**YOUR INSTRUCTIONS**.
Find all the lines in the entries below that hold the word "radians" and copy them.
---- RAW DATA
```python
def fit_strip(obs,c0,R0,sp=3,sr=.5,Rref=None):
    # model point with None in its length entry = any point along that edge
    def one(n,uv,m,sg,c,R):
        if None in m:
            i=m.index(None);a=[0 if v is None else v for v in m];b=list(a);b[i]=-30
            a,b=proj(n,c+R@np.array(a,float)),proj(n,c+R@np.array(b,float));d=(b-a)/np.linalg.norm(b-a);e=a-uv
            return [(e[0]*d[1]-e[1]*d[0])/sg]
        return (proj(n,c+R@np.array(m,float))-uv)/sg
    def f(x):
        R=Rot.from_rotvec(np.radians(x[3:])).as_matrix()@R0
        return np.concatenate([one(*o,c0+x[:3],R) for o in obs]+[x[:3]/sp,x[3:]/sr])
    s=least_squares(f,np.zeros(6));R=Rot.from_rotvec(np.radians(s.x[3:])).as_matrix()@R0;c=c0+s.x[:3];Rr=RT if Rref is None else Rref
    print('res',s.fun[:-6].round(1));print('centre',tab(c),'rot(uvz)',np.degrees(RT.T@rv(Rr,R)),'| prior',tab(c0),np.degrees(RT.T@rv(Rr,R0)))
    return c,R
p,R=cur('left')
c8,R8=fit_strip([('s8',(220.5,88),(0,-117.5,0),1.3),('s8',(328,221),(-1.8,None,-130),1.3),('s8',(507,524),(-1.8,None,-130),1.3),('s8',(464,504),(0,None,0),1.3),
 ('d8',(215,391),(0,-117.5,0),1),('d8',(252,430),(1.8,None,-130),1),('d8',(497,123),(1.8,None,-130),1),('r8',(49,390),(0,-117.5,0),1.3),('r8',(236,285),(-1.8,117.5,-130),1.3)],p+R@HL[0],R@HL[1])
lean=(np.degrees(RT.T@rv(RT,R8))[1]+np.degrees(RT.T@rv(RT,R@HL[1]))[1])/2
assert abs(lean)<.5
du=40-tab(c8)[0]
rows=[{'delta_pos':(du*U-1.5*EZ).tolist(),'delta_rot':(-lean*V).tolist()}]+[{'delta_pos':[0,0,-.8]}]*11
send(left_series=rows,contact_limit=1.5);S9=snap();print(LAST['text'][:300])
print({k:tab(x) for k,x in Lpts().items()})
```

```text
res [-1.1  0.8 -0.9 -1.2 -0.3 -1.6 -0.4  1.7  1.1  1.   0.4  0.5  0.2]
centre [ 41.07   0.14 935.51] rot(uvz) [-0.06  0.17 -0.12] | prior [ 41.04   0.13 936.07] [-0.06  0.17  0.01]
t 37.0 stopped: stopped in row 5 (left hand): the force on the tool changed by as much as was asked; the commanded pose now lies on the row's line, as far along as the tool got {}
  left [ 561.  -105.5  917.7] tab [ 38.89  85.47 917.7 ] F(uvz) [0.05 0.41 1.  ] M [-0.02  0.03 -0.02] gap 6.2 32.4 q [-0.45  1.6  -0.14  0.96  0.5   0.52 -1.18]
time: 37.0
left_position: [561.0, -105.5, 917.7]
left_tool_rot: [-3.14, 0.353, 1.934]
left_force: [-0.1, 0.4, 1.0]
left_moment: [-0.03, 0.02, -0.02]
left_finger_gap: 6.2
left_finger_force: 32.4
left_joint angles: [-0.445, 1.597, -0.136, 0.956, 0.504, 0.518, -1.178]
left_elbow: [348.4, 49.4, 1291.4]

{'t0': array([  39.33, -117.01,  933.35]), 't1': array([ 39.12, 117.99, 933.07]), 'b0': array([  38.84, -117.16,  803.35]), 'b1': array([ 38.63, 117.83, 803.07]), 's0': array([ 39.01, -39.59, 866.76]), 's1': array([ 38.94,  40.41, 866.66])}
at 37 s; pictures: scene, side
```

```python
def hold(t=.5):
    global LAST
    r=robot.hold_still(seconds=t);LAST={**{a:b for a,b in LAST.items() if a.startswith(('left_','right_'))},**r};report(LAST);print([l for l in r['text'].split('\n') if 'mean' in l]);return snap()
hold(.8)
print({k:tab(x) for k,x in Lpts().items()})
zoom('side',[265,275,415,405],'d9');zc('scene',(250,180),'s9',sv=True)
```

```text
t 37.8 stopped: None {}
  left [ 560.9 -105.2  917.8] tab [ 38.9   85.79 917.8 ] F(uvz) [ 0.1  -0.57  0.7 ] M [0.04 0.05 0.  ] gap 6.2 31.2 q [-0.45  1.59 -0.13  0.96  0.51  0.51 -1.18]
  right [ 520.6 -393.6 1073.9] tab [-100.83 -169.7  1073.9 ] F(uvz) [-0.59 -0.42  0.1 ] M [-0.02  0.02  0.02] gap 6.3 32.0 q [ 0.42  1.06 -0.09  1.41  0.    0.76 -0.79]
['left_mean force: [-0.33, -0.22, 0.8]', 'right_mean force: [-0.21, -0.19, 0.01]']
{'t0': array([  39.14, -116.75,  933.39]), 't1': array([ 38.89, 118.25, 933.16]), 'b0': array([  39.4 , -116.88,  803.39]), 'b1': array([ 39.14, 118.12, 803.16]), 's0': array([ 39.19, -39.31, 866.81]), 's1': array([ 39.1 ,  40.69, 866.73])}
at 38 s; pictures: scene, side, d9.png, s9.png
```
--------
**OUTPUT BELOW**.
        R=Rot.from_rotvec(np.radians(x[3:])).as_matrix()@R0
    s=least_squares(f,np.zeros(6));R=Rot.from_rotvec(np.radians(s.x[3:])).as_matrix()@R0;c=c0+s.x[:3];Rr=RT if Rref is None else Rref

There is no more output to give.